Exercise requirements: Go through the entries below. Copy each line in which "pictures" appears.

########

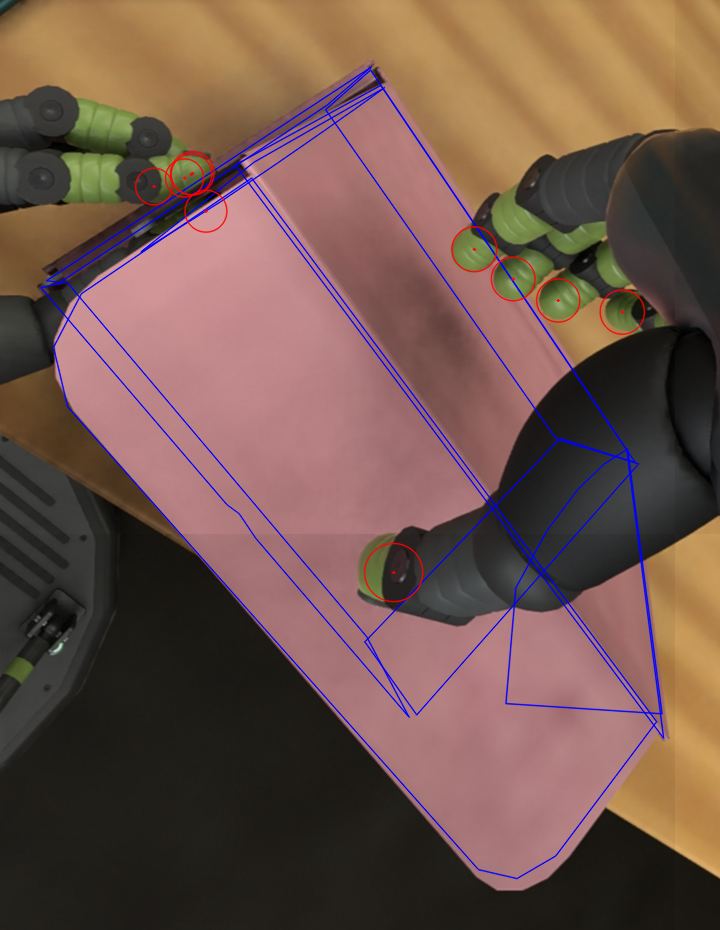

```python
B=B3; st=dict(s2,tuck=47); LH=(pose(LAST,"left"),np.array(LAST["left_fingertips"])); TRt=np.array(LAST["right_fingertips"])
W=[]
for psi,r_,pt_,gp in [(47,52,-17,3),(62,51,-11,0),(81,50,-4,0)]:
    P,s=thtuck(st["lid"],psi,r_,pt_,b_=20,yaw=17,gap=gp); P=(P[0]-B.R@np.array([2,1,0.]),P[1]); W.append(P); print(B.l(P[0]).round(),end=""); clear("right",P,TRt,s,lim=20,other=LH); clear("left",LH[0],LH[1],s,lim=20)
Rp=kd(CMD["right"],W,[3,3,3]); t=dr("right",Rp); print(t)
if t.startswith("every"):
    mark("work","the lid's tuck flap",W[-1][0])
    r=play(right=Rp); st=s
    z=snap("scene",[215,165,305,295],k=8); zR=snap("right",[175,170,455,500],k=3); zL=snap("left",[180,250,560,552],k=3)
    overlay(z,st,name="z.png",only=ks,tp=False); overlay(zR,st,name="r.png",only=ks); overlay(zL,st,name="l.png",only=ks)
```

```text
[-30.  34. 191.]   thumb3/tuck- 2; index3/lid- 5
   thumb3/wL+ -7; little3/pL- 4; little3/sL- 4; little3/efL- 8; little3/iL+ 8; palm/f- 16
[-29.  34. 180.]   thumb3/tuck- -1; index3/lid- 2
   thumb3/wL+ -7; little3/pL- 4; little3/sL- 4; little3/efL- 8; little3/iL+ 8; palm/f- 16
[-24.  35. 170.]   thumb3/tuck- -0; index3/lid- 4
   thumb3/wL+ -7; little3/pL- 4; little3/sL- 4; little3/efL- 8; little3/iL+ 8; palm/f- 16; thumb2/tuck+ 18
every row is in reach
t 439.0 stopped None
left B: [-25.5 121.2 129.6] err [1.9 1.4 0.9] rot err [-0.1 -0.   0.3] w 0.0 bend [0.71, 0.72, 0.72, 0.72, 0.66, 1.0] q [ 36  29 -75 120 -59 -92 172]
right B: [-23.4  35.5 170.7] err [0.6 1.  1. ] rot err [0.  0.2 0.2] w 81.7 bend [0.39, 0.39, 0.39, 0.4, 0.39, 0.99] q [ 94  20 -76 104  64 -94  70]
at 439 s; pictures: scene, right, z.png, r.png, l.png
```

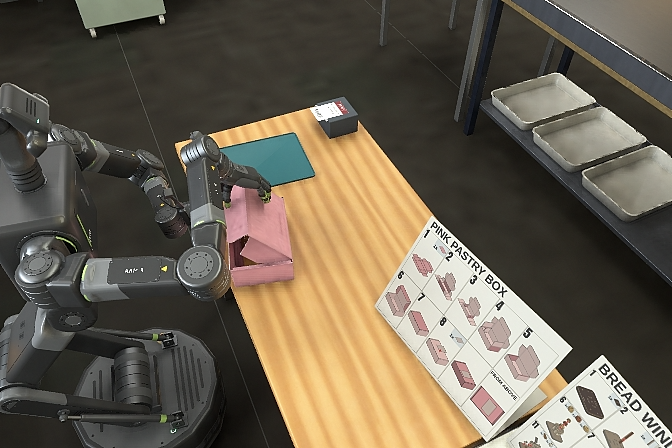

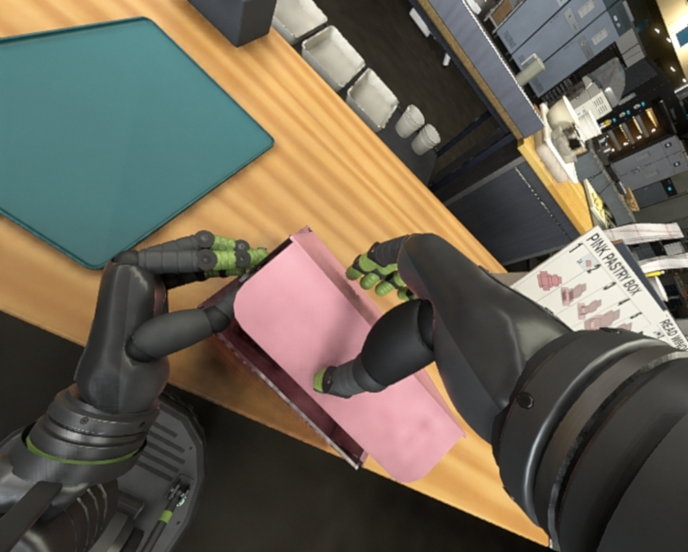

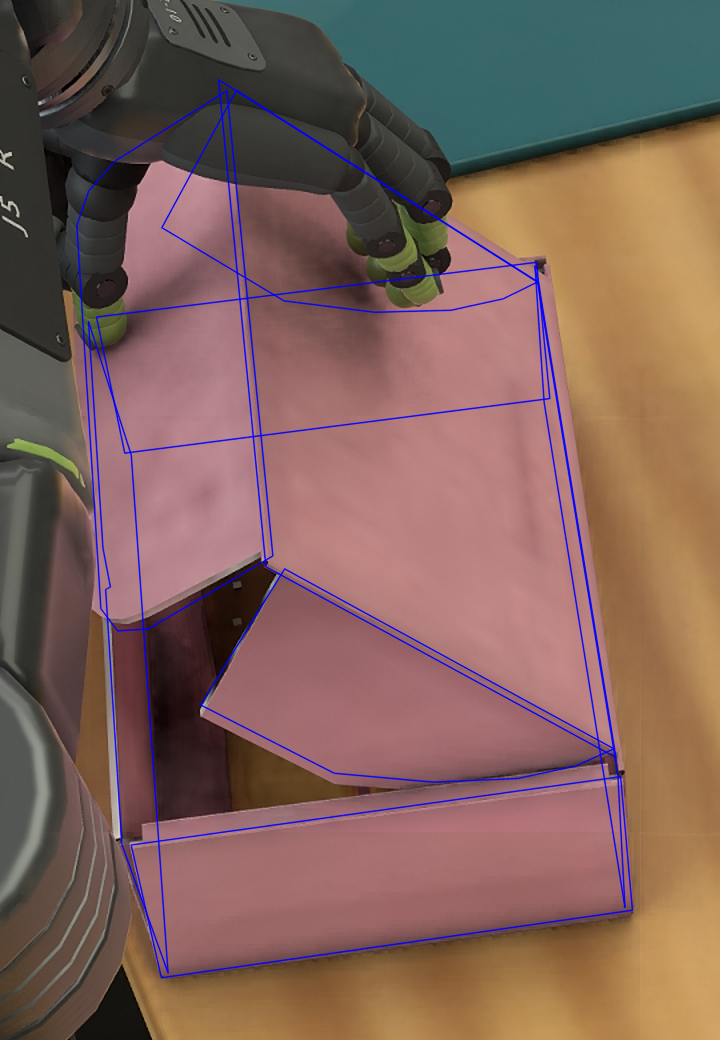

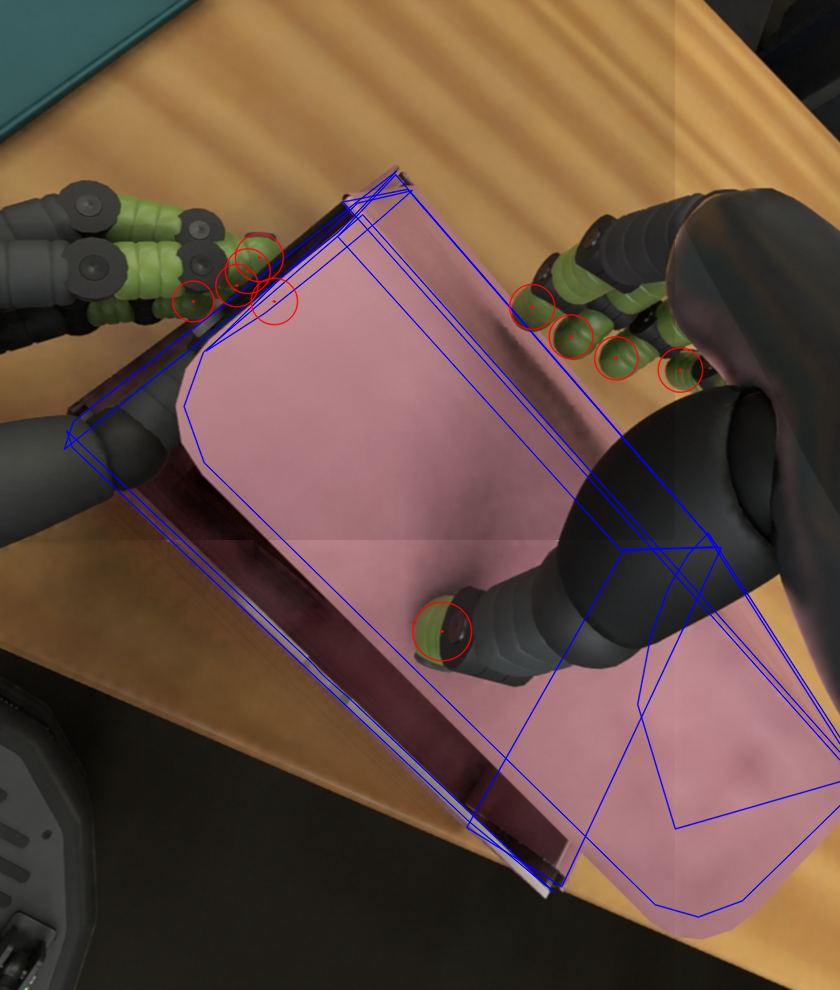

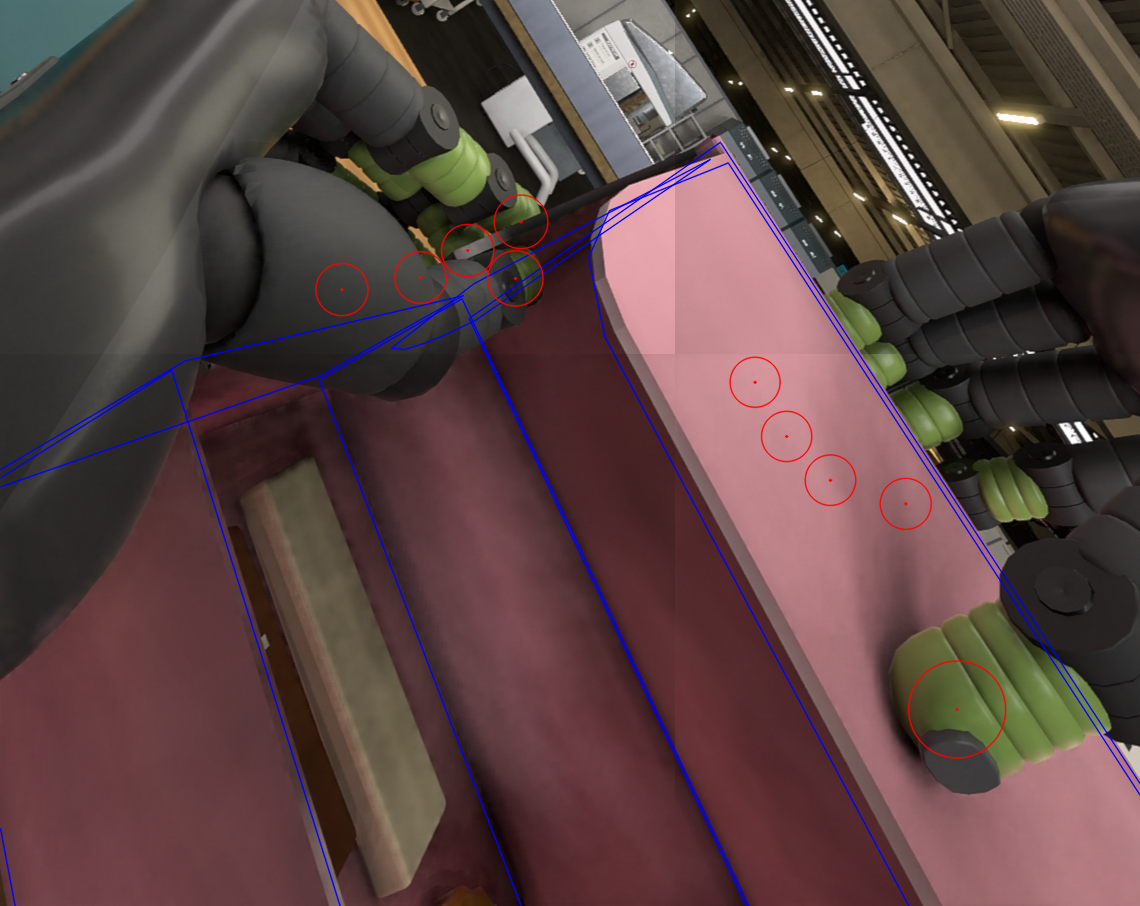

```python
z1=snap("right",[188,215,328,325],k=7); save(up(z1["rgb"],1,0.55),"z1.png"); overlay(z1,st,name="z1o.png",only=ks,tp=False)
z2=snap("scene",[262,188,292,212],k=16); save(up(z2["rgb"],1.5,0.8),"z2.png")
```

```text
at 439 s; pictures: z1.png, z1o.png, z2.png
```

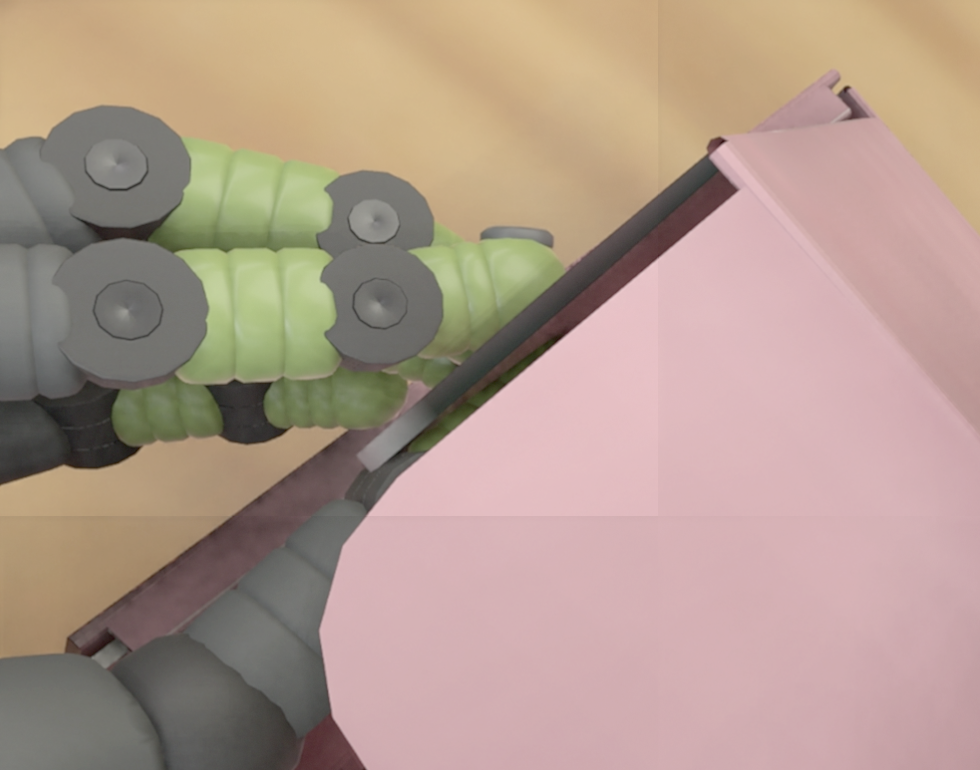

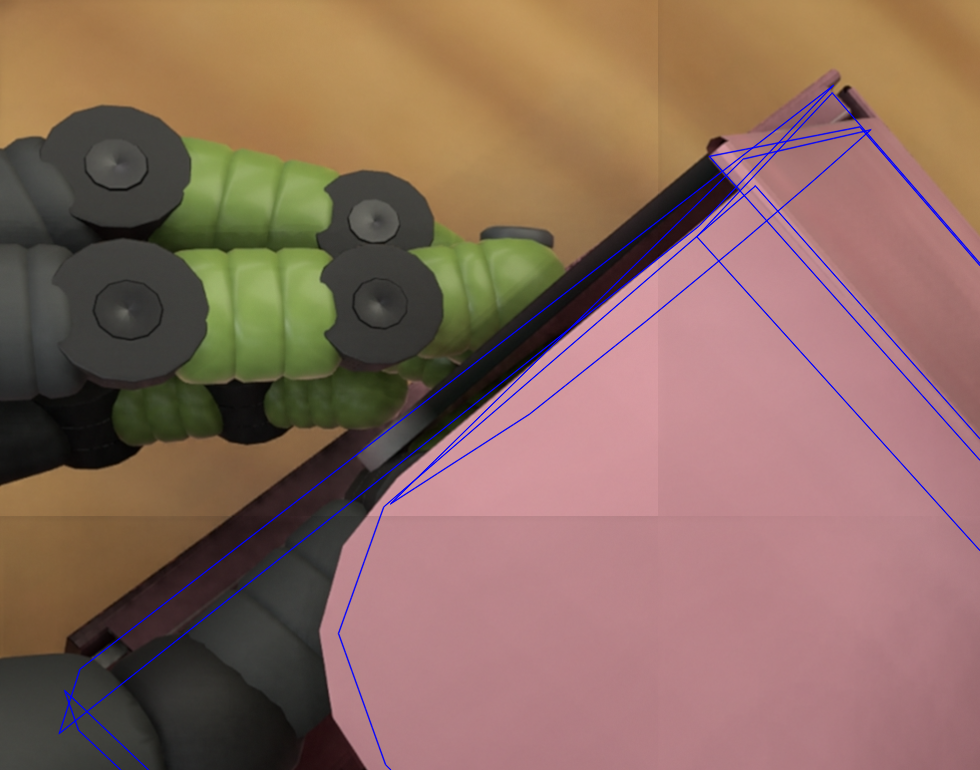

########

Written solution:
at 439 s; pictures: scene, right, z.png, r.png, l.png
at 439 s; pictures: z1.png, z1o.png, z2.png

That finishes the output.